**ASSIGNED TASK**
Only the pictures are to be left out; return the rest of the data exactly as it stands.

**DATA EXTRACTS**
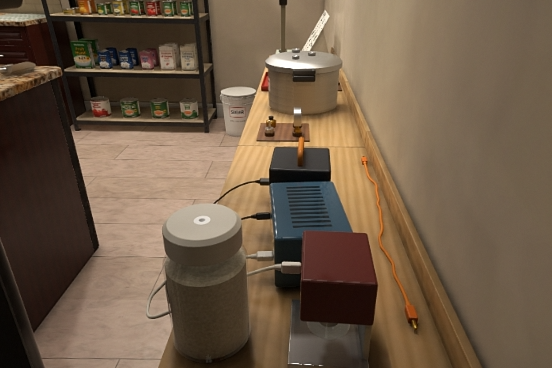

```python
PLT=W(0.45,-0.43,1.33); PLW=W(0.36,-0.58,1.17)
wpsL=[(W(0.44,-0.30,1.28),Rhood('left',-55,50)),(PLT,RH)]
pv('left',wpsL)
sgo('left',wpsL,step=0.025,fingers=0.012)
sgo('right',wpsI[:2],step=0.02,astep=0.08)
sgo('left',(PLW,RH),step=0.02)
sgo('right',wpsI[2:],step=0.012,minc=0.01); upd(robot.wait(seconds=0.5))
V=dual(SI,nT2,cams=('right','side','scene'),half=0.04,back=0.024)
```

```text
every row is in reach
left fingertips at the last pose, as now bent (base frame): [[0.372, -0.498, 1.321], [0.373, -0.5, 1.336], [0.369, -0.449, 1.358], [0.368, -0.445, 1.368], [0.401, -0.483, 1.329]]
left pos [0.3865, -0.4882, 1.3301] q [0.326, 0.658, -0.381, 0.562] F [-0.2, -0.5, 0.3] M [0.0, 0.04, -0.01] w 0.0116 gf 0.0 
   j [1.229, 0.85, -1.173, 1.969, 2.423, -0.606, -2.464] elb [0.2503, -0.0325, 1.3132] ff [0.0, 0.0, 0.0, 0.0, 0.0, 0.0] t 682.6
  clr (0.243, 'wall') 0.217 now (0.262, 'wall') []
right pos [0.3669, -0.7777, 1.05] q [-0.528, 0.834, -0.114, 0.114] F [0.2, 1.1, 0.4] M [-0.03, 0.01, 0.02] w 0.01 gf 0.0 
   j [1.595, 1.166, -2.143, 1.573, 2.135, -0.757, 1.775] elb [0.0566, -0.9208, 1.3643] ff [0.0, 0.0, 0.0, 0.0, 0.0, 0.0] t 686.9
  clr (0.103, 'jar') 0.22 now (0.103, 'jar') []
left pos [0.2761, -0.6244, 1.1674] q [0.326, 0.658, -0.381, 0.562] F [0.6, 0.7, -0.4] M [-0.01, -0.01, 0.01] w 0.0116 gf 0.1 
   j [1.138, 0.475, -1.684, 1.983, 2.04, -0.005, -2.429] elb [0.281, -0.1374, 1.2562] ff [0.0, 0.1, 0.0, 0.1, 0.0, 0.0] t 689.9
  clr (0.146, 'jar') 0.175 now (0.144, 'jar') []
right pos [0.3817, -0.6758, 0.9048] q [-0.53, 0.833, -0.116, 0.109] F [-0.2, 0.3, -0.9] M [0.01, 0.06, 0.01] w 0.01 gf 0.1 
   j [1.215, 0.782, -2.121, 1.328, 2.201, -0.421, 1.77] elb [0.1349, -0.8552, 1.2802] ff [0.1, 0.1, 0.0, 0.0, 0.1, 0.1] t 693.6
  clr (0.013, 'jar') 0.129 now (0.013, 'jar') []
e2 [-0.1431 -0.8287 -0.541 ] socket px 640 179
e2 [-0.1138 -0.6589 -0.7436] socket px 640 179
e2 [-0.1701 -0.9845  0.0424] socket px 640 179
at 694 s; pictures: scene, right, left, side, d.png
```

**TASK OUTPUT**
```python
PLT=W(0.45,-0.43,1.33); PLW=W(0.36,-0.58,1.17)
wpsL=[(W(0.44,-0.30,1.28),Rhood('left',-55,50)),(PLT,RH)]
pv('left',wpsL)
sgo('left',wpsL,step=0.025,fingers=0.012)
sgo('right',wpsI[:2],step=0.02,astep=0.08)
sgo('left',(PLW,RH),step=0.02)
sgo('right',wpsI[2:],step=0.012,minc=0.01); upd(robot.wait(seconds=0.5))
V=dual(SI,nT2,cams=('right','side','scene'),half=0.04,back=0.024)
```

```text
every row is in reach
left fingertips at the last pose, as now bent (base frame): [[0.372, -0.498, 1.321], [0.373, -0.5, 1.336], [0.369, -0.449, 1.358], [0.368, -0.445, 1.368], [0.401, -0.483, 1.329]]
left pos [0.3865, -0.4882, 1.3301] q [0.326, 0.658, -0.381, 0.562] F [-0.2, -0.5, 0.3] M [0.0, 0.04, -0.01] w 0.0116 gf 0.0 
   j [1.229, 0.85, -1.173, 1.969, 2.423, -0.606, -2.464] elb [0.2503, -0.0325, 1.3132] ff [0.0, 0.0, 0.0, 0.0, 0.0, 0.0] t 682.6
  clr (0.243, 'wall') 0.217 now (0.262, 'wall') []
right pos [0.3669, -0.7777, 1.05] q [-0.528, 0.834, -0.114, 0.114] F [0.2, 1.1, 0.4] M [-0.03, 0.01, 0.02] w 0.01 gf 0.0 
   j [1.595, 1.166, -2.143, 1.573, 2.135, -0.757, 1.775] elb [0.0566, -0.9208, 1.3643] ff [0.0, 0.0, 0.0, 0.0, 0.0, 0.0] t 686.9
  clr (0.103, 'jar') 0.22 now (0.103, 'jar') []
left pos [0.2761, -0.6244, 1.1674] q [0.326, 0.658, -0.381, 0.562] F [0.6, 0.7, -0.4] M [-0.01, -0.01, 0.01] w 0.0116 gf 0.1 
   j [1.138, 0.475, -1.684, 1.983, 2.04, -0.005, -2.429] elb [0.281, -0.1374, 1.2562] ff [0.0, 0.1, 0.0, 0.1, 0.0, 0.0] t 689.9
  clr (0.146, 'jar') 0.175 now (0.144, 'jar') []
right pos [0.3817, -0.6758, 0.9048] q [-0.53, 0.833, -0.116, 0.109] F [-0.2, 0.3, -0.9] M [0.01, 0.06, 0.01] w 0.01 gf 0.1 
   j [1.215, 0.782, -2.121, 1.328, 2.201, -0.421, 1.77] elb [0.1349, -0.8552, 1.2802] ff [0.1, 0.1, 0.0, 0.0, 0.1, 0.1] t 693.6
  clr (0.013, 'jar') 0.129 now (0.013, 'jar') []
e2 [-0.1431 -0.8287 -0.541 ] socket px 640 179
e2 [-0.1138 -0.6589 -0.7436] socket px 640 179
e2 [-0.1701 -0.9845  0.0424] socket px 640 179
at 694 s; pictures: scene, right, left, side, d.png
```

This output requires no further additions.